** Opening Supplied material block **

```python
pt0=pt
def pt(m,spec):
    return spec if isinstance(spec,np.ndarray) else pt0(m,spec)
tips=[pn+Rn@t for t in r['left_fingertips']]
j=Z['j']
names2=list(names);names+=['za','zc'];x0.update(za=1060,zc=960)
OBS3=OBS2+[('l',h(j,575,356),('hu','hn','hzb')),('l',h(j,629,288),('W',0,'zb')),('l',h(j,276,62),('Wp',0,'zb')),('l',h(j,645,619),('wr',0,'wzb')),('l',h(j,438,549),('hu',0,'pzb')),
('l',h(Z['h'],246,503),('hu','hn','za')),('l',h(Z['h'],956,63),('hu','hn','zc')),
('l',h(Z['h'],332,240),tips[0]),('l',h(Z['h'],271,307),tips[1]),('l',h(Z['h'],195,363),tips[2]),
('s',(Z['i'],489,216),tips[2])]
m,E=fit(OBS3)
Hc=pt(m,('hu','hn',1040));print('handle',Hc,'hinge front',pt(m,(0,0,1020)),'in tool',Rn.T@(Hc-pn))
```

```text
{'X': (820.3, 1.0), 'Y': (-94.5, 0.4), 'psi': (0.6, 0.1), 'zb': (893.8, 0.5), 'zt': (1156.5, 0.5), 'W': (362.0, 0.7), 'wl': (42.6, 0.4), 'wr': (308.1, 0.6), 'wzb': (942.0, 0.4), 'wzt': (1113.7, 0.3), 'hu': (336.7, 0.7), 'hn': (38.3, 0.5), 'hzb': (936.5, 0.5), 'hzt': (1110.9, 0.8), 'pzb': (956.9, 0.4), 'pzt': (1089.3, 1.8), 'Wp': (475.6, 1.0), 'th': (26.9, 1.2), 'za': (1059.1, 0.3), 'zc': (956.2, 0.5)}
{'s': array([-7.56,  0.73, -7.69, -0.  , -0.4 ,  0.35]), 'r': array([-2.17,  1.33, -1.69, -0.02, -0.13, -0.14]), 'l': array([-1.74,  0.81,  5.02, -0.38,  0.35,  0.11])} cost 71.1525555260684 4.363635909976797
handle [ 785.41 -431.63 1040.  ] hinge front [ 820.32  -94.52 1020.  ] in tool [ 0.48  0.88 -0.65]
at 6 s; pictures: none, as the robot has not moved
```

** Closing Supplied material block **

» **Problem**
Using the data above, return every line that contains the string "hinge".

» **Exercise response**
Hc=pt(m,('hu','hn',1040));print('handle',Hc,'hinge front',pt(m,(0,0,1020)),'in tool',Rn.T@(Hc-pn))
handle [ 785.41 -431.63 1040.  ] hinge front [ 820.32  -94.52 1020.  ] in tool [ 0.48  0.88 -0.65]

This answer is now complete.